Come utilizzerete il digestato?
«Questo materiale, fermentato e stabilizzato, possiede un elevato valore commerciale perché capace di rifertilizzare i terreni sottoposti a grossi stress o a fenomeni di desertificazione a seguito di eventi estremi e della coltivazione chimica intensiva. Sull’altro fronte, quello della produzione-trasformazione, abbiamo energia elettrica e termica da impiegare in usi singoli, in illuminazione, in teleriscaldamento, in mobilità. In effetti stiamo assistendo e partecipando ad una vera rivoluzione tecnologica che vede, con la progressiva diffusione degli impianti rinnovabili di piccola taglia come il nostro, la trasformazione del sistema elettrico da pochi soggetti fornitori, proprietari delle mastodontiche centrali, ad un sistema molto più aperto e democratico, basato sull’autogestione di una molteplicità di impianti diffusi e replicabili».
Secondo la sua esperienza la diffusione di questa tipologia di impianto da cosa sarebbe frenata?

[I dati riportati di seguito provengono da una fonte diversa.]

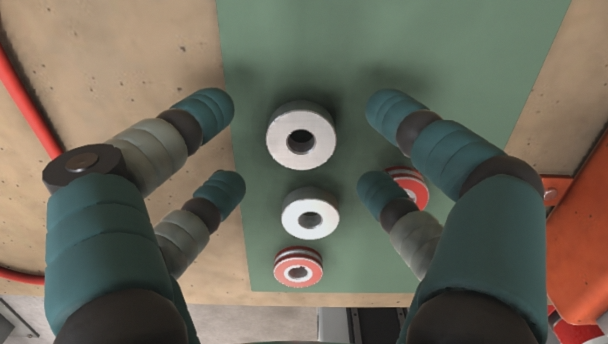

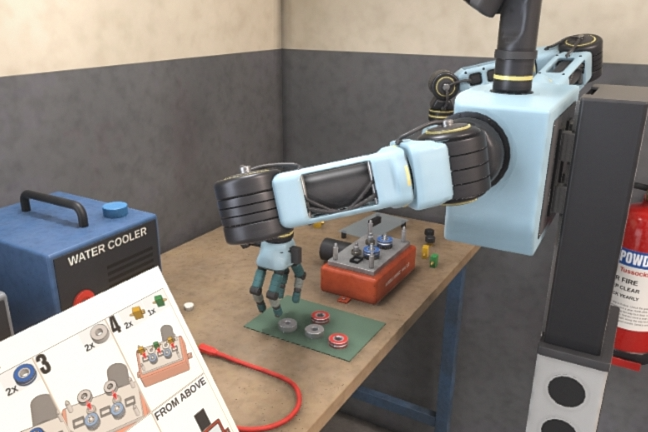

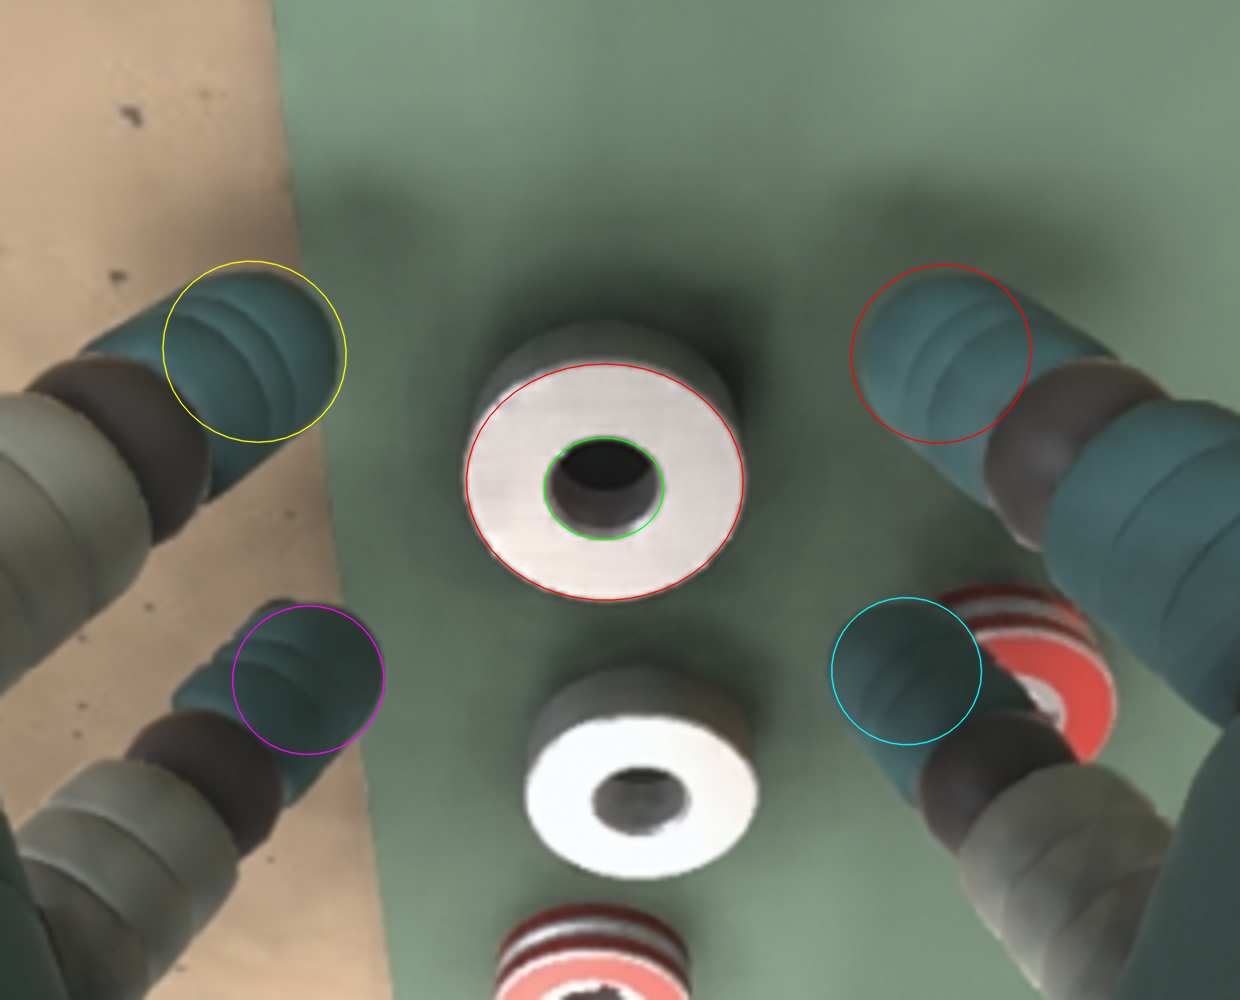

«Oggi solo dalla mancanza di conoscenza. Ma anche dalla convinzione, tipica della economia lineare, legata a vecchi e ormai sorpassati concetti di gigantismo impiantistico, dove la dimensione e la quantità prevalgono sull’efficienza e sulla qualità. Il futuro è a dimensione di consumatore: è l’impianto che si adatta al territorio e non il territorio che si sacrifica per gli affari! La tecnologia deve essere direttamente al servizio della comunità, ognuna con il suo proprio impianto, in competizione costruttiva e integrativa, dove le opzioni di acquisto e di funzionamento degli impianti sono dettate dalle scelte del singolo utente, un piccolo comune, un’azienda zootecnica o un consorzio di consumatori. Non devono essere calate dall’alto. Comunità che insieme operano per una economia più redditizia rispetto a quella tradizionale perché non produce sprechi. Si tratta di un principio olistico, sistemico: tutto l’insieme fa molto di più della semplice somma algebrica delle singole parti».
C’è un problema di incentivi visto il mancato rinnovo del decreto rinnovabili e della contestuale impegno di risorse più a favore del biometano immesso in rete?

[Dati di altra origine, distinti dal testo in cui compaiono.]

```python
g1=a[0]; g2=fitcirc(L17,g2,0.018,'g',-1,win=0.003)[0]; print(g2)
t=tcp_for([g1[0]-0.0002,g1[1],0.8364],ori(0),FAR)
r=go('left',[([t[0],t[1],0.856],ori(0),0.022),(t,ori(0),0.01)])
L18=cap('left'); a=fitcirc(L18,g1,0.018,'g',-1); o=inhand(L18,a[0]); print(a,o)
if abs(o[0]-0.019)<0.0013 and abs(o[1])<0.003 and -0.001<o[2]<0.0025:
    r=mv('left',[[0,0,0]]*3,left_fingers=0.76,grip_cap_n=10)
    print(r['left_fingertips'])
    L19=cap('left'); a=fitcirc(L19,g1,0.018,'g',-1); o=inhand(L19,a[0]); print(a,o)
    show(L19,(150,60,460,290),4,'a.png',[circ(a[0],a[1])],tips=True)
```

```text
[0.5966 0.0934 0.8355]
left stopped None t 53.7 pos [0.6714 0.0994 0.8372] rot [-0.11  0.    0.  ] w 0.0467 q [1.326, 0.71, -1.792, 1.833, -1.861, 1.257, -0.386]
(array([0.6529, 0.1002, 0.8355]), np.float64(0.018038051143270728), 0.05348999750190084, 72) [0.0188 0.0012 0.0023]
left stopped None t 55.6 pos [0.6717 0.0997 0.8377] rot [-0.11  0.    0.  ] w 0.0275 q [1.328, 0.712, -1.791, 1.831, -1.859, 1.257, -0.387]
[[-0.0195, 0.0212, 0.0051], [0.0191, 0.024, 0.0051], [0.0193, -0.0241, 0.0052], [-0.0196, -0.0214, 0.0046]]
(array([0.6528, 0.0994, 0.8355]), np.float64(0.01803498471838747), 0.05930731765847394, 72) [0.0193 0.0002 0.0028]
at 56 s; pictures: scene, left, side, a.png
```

«Innanzitutto il mancato rinnovo del decreto è solo temporaneo. Verrà pubblicato a breve, riportando gli incentivi alla produzione di energia elettrica con impianti di piccole dimensioni. Il fatto che siano stati attivati gli incentivi al biometano ad impianti più grossi e con efficienze specifiche inferiori, non deve inficiare il principio olistico di cui parlavo. E questo è tanto più valido nel territorio Italiano caratterizzato da eccellenze locali, ma anche da difficoltà geologiche e geografiche tipiche della configurazione del nostro Paese».

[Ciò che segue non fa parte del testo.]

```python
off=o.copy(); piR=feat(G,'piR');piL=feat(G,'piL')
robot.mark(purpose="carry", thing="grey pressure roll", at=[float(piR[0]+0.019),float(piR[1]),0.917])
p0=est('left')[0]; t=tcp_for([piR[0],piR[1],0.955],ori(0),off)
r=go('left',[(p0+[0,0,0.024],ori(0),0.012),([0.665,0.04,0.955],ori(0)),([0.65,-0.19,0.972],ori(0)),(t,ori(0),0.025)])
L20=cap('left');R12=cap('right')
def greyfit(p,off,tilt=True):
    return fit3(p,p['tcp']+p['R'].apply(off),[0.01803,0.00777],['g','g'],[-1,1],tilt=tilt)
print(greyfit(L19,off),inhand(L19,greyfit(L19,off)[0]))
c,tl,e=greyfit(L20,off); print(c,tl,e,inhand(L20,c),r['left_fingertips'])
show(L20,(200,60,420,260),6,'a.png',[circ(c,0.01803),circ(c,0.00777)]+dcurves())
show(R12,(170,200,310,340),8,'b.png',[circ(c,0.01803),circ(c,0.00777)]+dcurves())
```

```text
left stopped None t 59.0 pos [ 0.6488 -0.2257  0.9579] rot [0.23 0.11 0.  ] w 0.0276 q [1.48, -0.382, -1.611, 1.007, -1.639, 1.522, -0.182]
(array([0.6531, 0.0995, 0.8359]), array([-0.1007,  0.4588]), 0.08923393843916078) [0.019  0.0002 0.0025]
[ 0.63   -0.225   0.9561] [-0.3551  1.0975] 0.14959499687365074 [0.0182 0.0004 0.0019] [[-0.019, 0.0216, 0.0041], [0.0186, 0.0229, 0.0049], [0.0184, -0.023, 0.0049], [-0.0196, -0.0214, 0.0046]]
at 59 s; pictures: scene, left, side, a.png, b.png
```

La Future Power ha qualche progetto in corso?
«Assolutamente sì. In un quartiere periferico di una grande città, in una piccola isola Italiana, in una valle di montagna, dove gli allevamenti sono cresciuti enormemente, in valli che non sono più in grado di assorbire le deiezioni, troppo concentrate e in terreni ormai vulnerabili. Sottrarre carico organico ad aree troppo limitate ha lo stesso valore di dare carico organico a suoli in via di impoverimento e desertificazione. In Italia c’è l’uno e l‘altro. La nostra soluzione può contribuire ad equilibrare le cose. Occorre spiegarlo bene a coloro che studiano le regole e le traducono in leggi, spesso condizionati, ripeto, da vecchi schemi lineari. E a cui si dà ancora troppo credito. Ma le cose stanno cambiando, se non altro perché ne siamo costretti ormai».